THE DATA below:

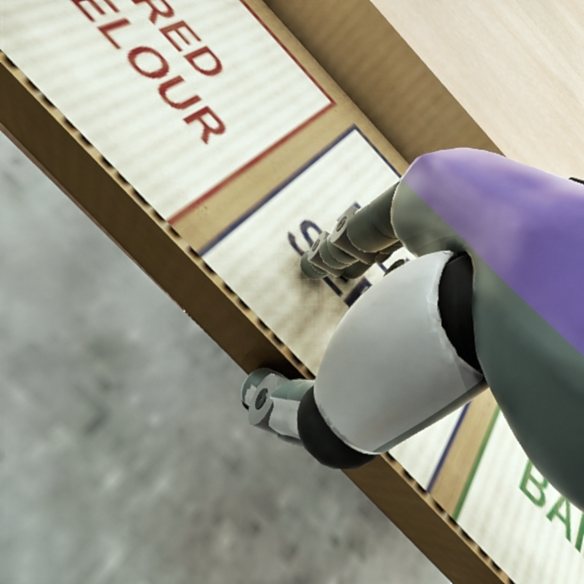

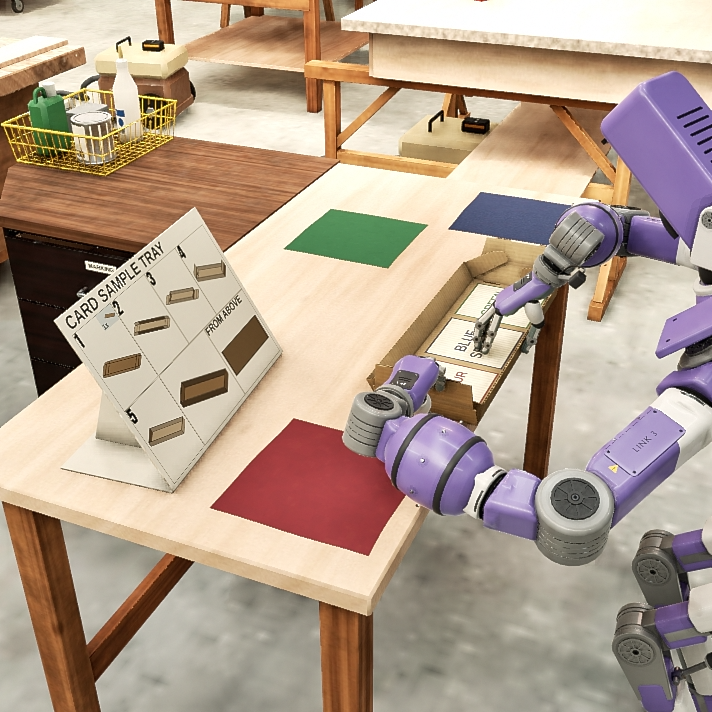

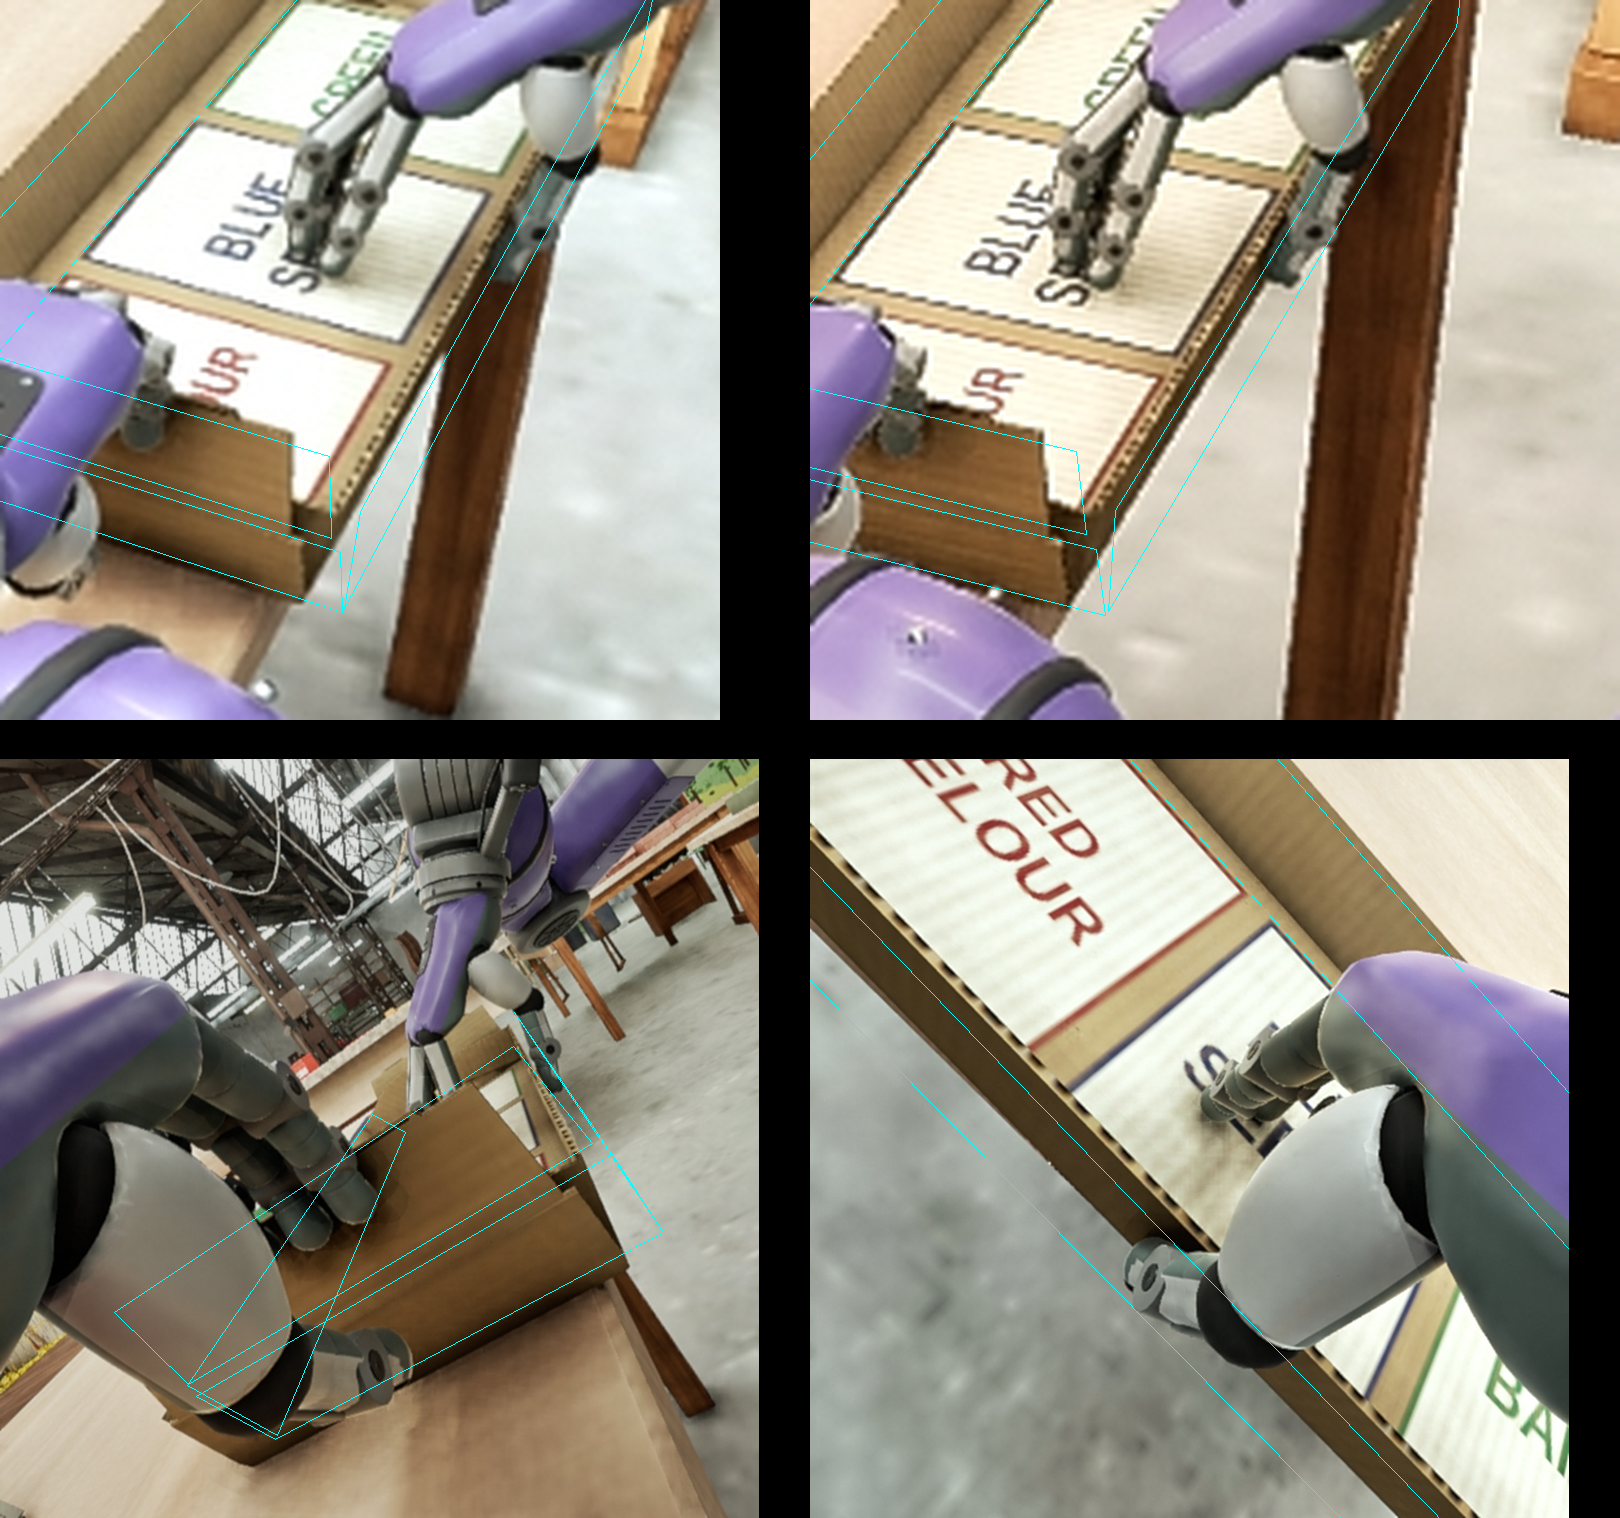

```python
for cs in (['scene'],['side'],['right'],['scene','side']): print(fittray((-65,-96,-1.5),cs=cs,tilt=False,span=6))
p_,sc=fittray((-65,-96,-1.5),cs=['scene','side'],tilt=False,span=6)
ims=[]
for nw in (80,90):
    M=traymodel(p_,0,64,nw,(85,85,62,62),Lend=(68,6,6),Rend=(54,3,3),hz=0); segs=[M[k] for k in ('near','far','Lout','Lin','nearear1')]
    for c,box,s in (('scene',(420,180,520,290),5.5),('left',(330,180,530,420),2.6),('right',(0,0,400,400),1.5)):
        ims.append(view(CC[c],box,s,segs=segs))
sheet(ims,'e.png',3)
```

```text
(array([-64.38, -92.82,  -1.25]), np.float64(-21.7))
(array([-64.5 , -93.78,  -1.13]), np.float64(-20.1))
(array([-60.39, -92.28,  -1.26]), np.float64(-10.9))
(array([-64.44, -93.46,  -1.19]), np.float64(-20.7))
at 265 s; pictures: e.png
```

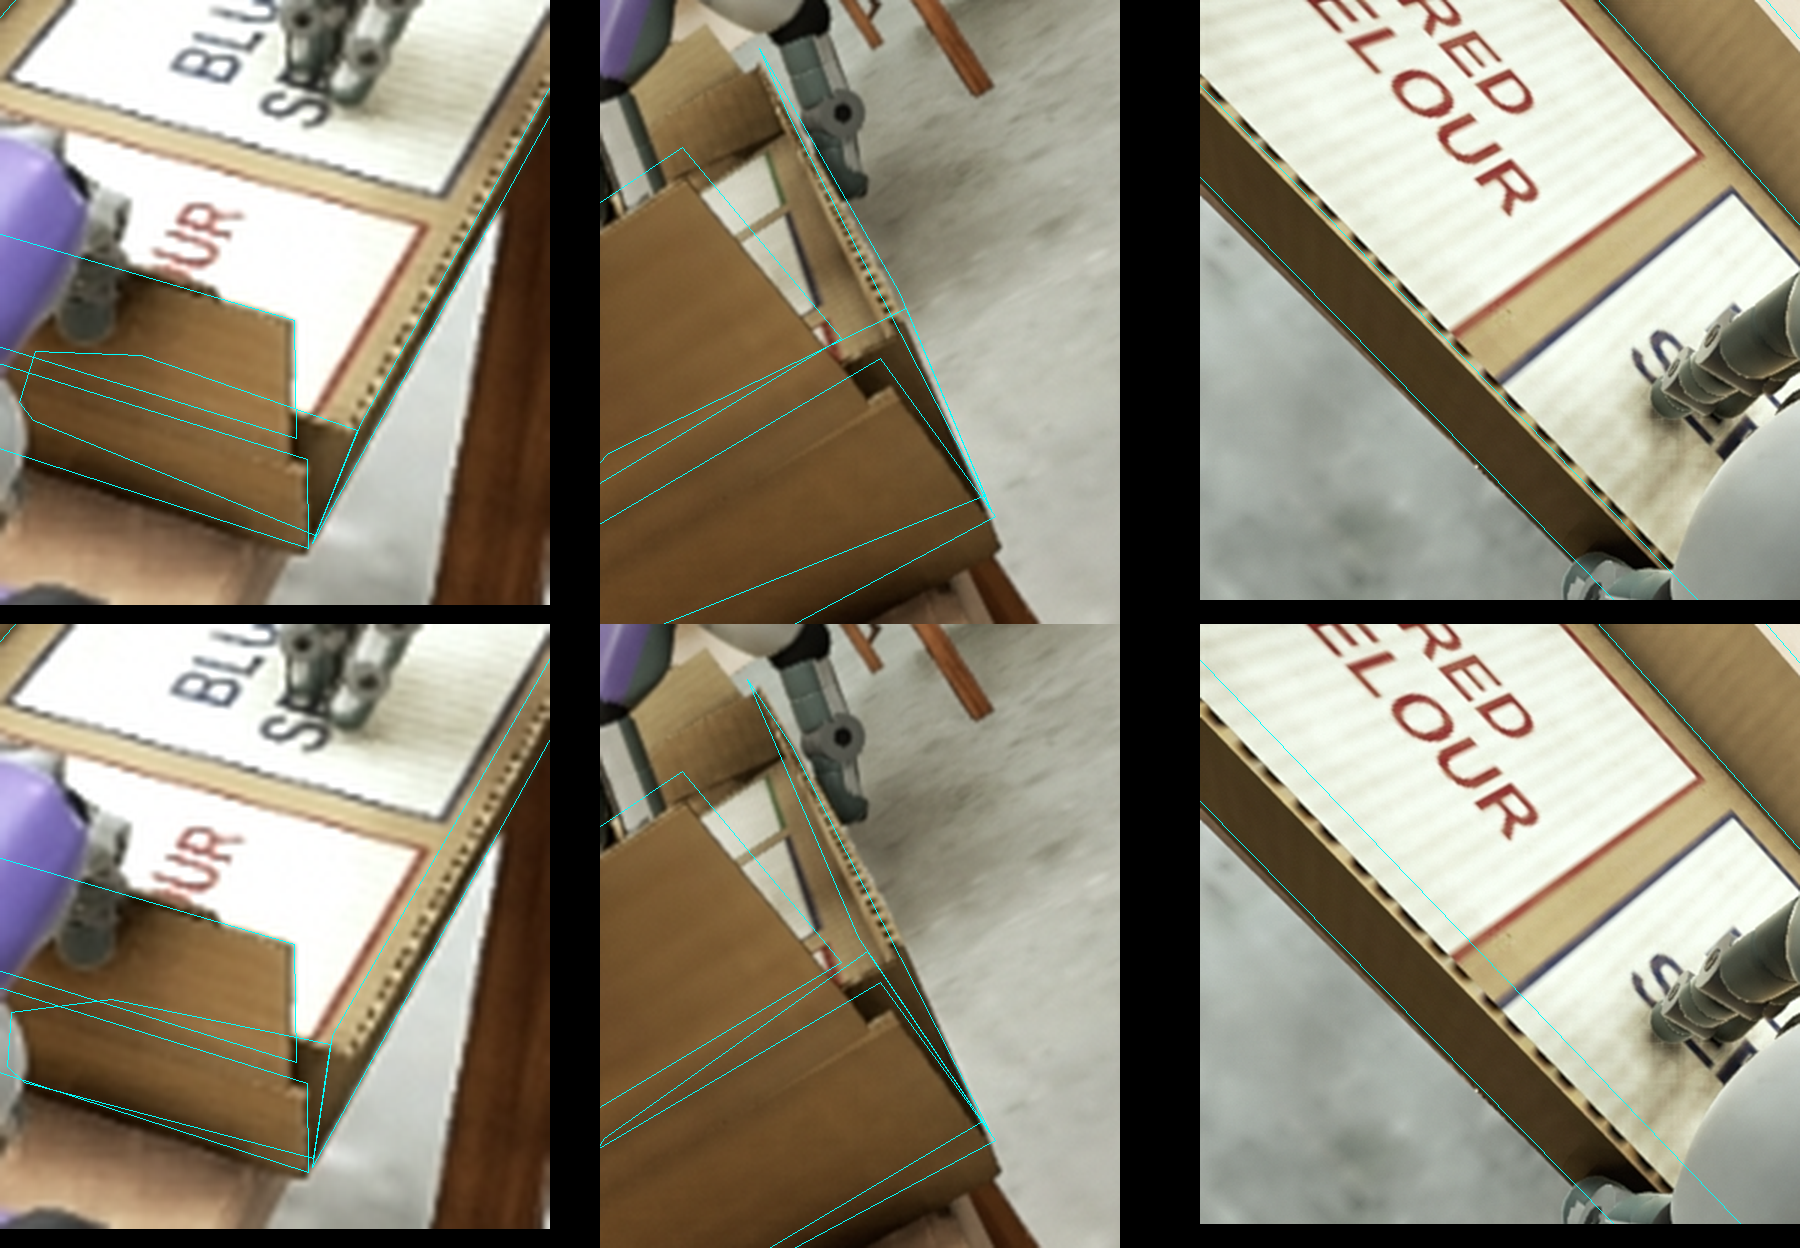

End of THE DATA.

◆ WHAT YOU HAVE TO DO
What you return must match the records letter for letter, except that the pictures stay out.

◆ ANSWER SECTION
```python
for cs in (['scene'],['side'],['right'],['scene','side']): print(fittray((-65,-96,-1.5),cs=cs,tilt=False,span=6))
p_,sc=fittray((-65,-96,-1.5),cs=['scene','side'],tilt=False,span=6)
ims=[]
for nw in (80,90):
    M=traymodel(p_,0,64,nw,(85,85,62,62),Lend=(68,6,6),Rend=(54,3,3),hz=0); segs=[M[k] for k in ('near','far','Lout','Lin','nearear1')]
    for c,box,s in (('scene',(420,180,520,290),5.5),('left',(330,180,530,420),2.6),('right',(0,0,400,400),1.5)):
        ims.append(view(CC[c],box,s,segs=segs))
sheet(ims,'e.png',3)
```

```text
(array([-64.38, -92.82,  -1.25]), np.float64(-21.7))
(array([-64.5 , -93.78,  -1.13]), np.float64(-20.1))
(array([-60.39, -92.28,  -1.26]), np.float64(-10.9))
(array([-64.44, -93.46,  -1.19]), np.float64(-20.7))
at 265 s; pictures: e.png
```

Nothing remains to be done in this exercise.